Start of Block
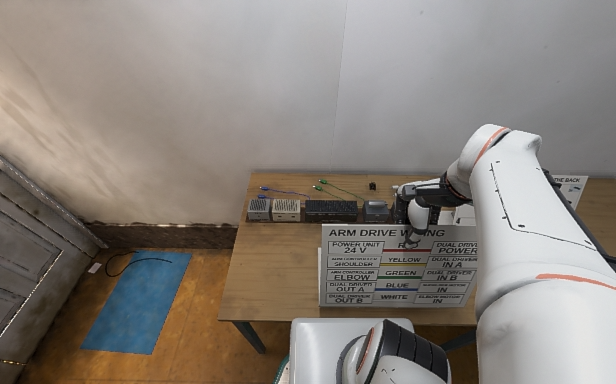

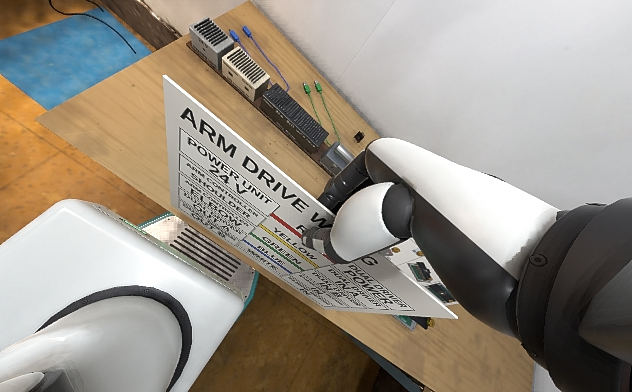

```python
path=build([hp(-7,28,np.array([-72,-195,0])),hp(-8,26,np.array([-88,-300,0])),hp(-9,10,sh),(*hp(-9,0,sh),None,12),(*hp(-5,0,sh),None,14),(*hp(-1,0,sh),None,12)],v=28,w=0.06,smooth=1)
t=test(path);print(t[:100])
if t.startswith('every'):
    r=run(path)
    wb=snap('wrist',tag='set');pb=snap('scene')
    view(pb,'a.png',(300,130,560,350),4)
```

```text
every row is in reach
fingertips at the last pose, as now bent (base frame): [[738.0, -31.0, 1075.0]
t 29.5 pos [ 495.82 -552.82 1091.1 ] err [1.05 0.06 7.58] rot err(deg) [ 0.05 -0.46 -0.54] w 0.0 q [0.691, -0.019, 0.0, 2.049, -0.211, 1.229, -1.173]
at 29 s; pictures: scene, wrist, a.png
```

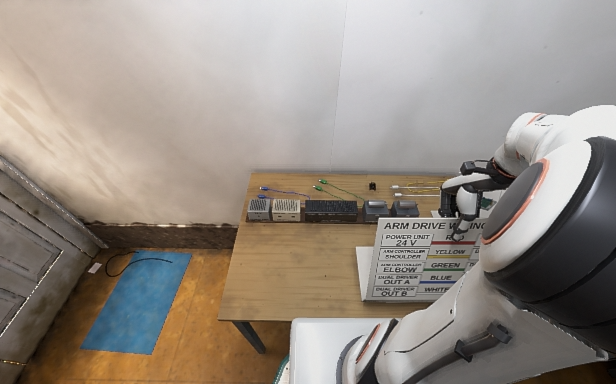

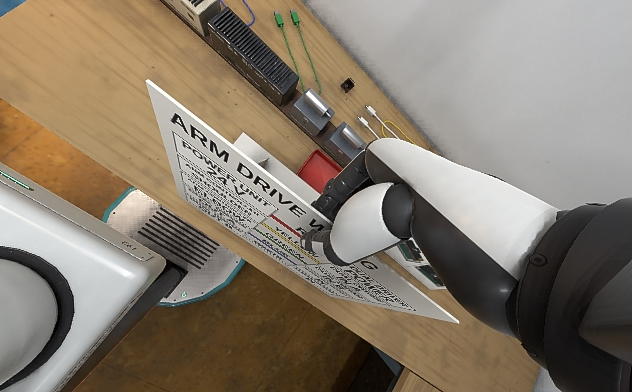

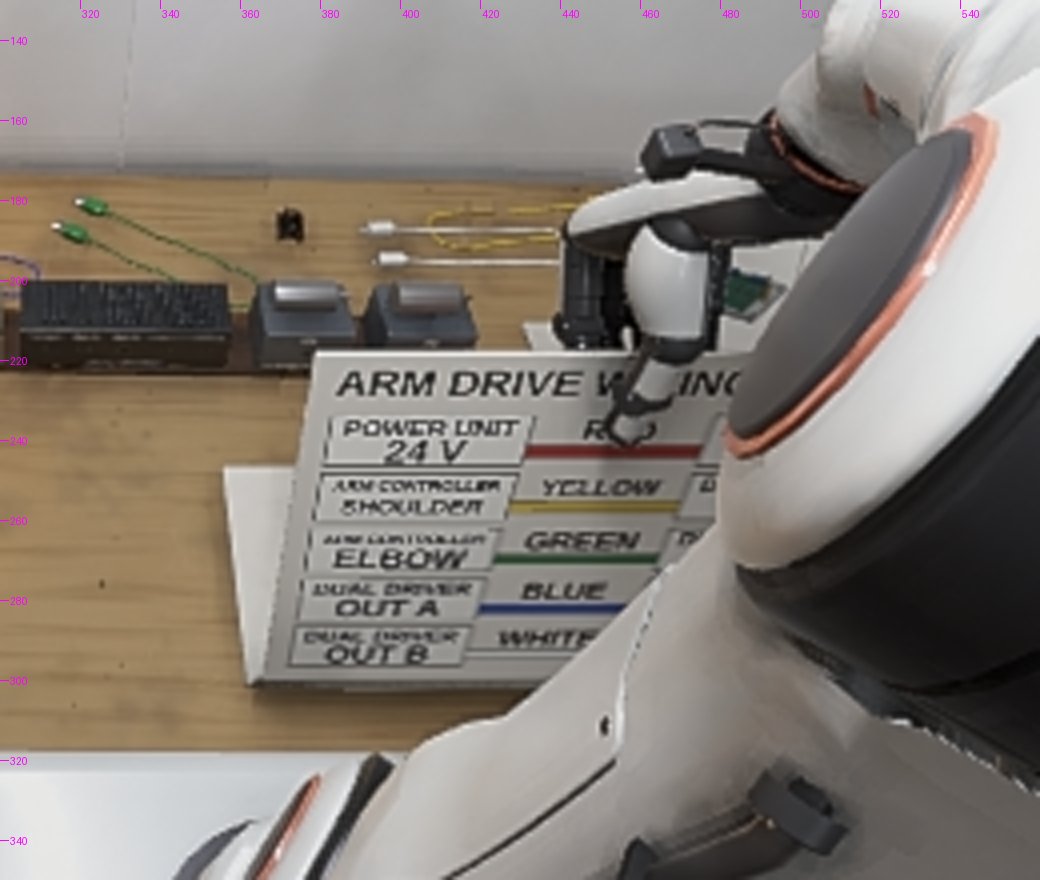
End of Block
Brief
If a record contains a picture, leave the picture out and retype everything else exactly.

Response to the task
```python
path=build([hp(-7,28,np.array([-72,-195,0])),hp(-8,26,np.array([-88,-300,0])),hp(-9,10,sh),(*hp(-9,0,sh),None,12),(*hp(-5,0,sh),None,14),(*hp(-1,0,sh),None,12)],v=28,w=0.06,smooth=1)
t=test(path);print(t[:100])
if t.startswith('every'):
    r=run(path)
    wb=snap('wrist',tag='set');pb=snap('scene')
    view(pb,'a.png',(300,130,560,350),4)
```

```text
every row is in reach
fingertips at the last pose, as now bent (base frame): [[738.0, -31.0, 1075.0]
t 29.5 pos [ 495.82 -552.82 1091.1 ] err [1.05 0.06 7.58] rot err(deg) [ 0.05 -0.46 -0.54] w 0.0 q [0.691, -0.019, 0.0, 2.049, -0.211, 1.229, -1.173]
at 29 s; pictures: scene, wrist, a.png
```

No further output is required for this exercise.